Scars may also be the unintentional consequences of good things. Nearly every mother I know has either an abdominal C-section scar, or a scar from where her natural vaginal tear (or perhaps her episiotomy) healed after birthing her precious baby. I have the new, lengthy scars from my own series of surgeries, trading in the old emotional baggage for something more (and less) physical.
And, as Mo roundaboutedly reminded me last night, tattoos are a great example of almost-always chosen scars. "The truth is like a tattoo. It accurately represents who you are at the exact moment it is revealed."
Maybe all scars are like that. Maybe they pinpoint not only where you were when you got them, but also how and why you were—all of which make up the Who of You.
So what should be so wrong in talking about that? What is the problem in discussing and showing how and when and why you came into being Who?

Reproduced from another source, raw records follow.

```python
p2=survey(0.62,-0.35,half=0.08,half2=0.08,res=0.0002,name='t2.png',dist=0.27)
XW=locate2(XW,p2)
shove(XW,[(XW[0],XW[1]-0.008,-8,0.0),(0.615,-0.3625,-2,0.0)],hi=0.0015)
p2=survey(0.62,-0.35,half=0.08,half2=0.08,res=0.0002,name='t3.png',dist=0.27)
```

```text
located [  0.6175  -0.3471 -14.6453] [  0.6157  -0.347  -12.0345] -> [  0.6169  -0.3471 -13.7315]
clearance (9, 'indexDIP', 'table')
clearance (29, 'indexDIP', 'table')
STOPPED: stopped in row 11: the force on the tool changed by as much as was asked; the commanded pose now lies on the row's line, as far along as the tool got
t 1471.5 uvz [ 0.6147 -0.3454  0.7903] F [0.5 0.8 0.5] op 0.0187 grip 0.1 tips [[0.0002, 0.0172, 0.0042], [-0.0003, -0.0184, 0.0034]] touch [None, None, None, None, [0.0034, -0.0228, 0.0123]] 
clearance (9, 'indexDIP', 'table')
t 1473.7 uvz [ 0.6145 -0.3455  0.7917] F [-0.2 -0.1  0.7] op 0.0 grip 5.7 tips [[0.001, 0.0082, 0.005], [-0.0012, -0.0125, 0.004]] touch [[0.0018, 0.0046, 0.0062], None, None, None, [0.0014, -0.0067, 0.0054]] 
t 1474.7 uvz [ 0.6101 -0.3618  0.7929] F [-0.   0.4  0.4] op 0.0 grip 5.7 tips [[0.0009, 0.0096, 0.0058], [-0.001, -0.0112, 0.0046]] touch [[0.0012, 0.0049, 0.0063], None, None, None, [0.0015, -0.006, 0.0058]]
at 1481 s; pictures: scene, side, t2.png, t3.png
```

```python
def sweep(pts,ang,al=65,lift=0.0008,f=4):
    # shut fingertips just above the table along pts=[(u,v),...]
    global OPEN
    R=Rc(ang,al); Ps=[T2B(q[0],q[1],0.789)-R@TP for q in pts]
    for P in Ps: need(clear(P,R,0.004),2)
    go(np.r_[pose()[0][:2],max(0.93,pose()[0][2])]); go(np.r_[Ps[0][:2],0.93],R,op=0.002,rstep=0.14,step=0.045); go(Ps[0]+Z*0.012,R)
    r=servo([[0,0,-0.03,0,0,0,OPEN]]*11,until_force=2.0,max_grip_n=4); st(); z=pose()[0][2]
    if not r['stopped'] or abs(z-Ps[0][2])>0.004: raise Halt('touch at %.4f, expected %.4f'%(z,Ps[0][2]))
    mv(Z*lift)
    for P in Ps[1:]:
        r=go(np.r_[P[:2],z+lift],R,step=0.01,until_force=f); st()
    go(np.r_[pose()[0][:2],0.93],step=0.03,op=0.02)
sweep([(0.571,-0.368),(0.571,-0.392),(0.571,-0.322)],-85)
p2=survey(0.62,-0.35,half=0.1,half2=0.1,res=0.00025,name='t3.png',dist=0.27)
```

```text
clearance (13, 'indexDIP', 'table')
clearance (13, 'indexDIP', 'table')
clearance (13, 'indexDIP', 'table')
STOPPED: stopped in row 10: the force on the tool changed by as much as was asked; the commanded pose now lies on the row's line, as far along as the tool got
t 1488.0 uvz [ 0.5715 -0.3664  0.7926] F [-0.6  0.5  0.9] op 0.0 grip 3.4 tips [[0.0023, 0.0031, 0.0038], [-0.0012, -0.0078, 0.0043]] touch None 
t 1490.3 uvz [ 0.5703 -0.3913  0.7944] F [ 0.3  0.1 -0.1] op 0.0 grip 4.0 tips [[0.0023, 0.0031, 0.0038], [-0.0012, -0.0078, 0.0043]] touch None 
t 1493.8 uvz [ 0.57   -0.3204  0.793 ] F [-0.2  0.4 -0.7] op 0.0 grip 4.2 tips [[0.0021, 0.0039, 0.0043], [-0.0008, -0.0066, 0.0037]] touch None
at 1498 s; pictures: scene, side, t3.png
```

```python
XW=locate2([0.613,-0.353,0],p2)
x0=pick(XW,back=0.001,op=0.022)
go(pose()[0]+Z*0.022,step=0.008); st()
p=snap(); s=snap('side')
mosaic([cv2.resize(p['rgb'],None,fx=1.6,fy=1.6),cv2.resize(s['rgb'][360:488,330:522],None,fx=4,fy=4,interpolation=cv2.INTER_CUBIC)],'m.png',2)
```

The problem, as I understand it, is two-fold:
1) Talking about your trauma and damage and all of your little anecdotes of agony can make other people uncomfortable. Apparently men are especially likely to feel off-put by such honesty, based on anecdotal evidence. According to my therapist, the greatest or most common fear of men, generally, is shame. There's something there are about self-respect and identity, of reputation and persona. (For women, the prevalent fear is being killed. It has to do with safety and feeling unprotected and vulnerable.)
2) Injury is so often inflicted by another person. To tell your own story is fine. To discuss the parts of your story that intersect with others may open their wounds, or cause them inadvertent discomfort.
It doesn't seem that talking about the damage that's already been done should be inflicting. There's not necessarily onus to your action; discussion isn't malicious, by default. It's bleeding edge versus cutting edge. At most, it's a matter of pointing out the wound and addressing it in an effort to help it heal. Debriding might hurt like hell, but it's ultimately a much better alternative than leaving the wound to fester, never to have the opportunity to scar in healing—or worse.
So what to do, when your life is words, and you're all about this Verisimilitude of Self?
It's a fine line, really. There's a right to publicity and right to privacy that overlap. Am I talking about someone else's immoral or illegal behavior? Is what I'm saying true? Is it potentially embarrassing but cogently honest?
And it's hard sometimes, to know when to share and when to hold back. I have to tap into that place inside me, the Wellspring of Verity, where I find what is unequivocally right, regardless of whether or not is right for me or anyone else, specifically. At the very least, it is what is right right now. If I find that Point Me shifts to another place and time, what is right today might very well turn out to be wrong tomorrow. But tomorrow isn't guaranteed, and all I can be sure of is this moment and the ones from which I came.
Just because something hurts, that doesn't mean it's bad. Growth can be painful. Sadness and anger can hurt like fucking hell, but they usually bring us closer to some new understanding of ourselves. That is what is so sublime about the raw power of self-cultivation and transcendence.
So here are my scars. Here is the proof from whence I came. Some of you came from there with me, though some of you can't admit that. Somehow, in your own arrogance or sadness or anger, you have valued me as worth less than your own shame. That is on you.
I do have worth and value, for who I am and the things I have endured. The web of scars, both apparent and unseeable, is the Substrate of Stephanie. It is the topography of my life, at least to this point.
For all that I have done and seen and felt and lived, in ways that may have been profound only to me, I am defensible. And I will defend my self and my worth at all costs, because it is always more precious than shame.